L'écrivain Nicolas Gogol, attaché au passé historique de l’Ukraine, contribue dans la première moitié du XIXe siècle par ses écrits à faire une place à ce passé dans la culture russe[9].

Il publie en 1843 un roman historique, Tarass Boulba (« Тара́с Бу́льба »), dont la première version est parue en . Il est consacré au cosaque zaporogue Tarass Boulba et à ses fils, Andreï et Ostap, avec une intrigue militaire et amoureuse qui les fait aller d'Ukraine en Pologne, contre laquelle les Cosaques sont en guerre.

Il y perpétue et donne une nouvelle résonance la mémoire de l'Hetmanat et d'un passé cosaque, glorifié et chéri, dans une attitude nostalgique dominante jusqu’au milieu du XIXe siècle dans les élites ukrainiennes et russes[9],[note 1].

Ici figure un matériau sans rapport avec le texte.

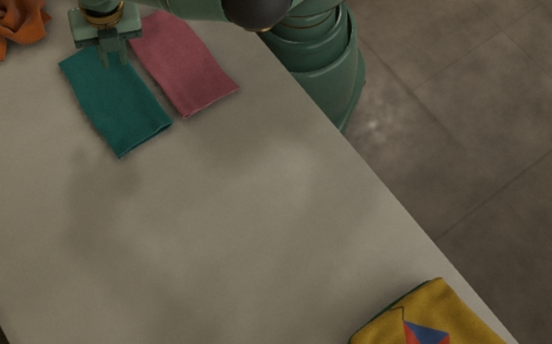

Répine, lui-même né à Tchougouïev, sur les bords du Donets, mais aussi représentatif de l'intelligentsia russe, est lui-même viscéralement attaché à l'œuvre et à ses personnages. La fille aînée du peintre, Vera Iitnitchna, rapporte dans ses souvenirs que pendant longtemps la famille n'a vécu que par les Zaporogues : Ilia Iefimovitch lisait chaque soir à voix haute des vers et des récits sur la Sitch, les enfants savaient par cœur le nom de tous les héros, jouaient à Tarass Boulba, Ostap et Andreï et modelaient dans l'argile leurs figures. Ils pouvaient également citer à tout moment la lettre des cosaques au sultan[11].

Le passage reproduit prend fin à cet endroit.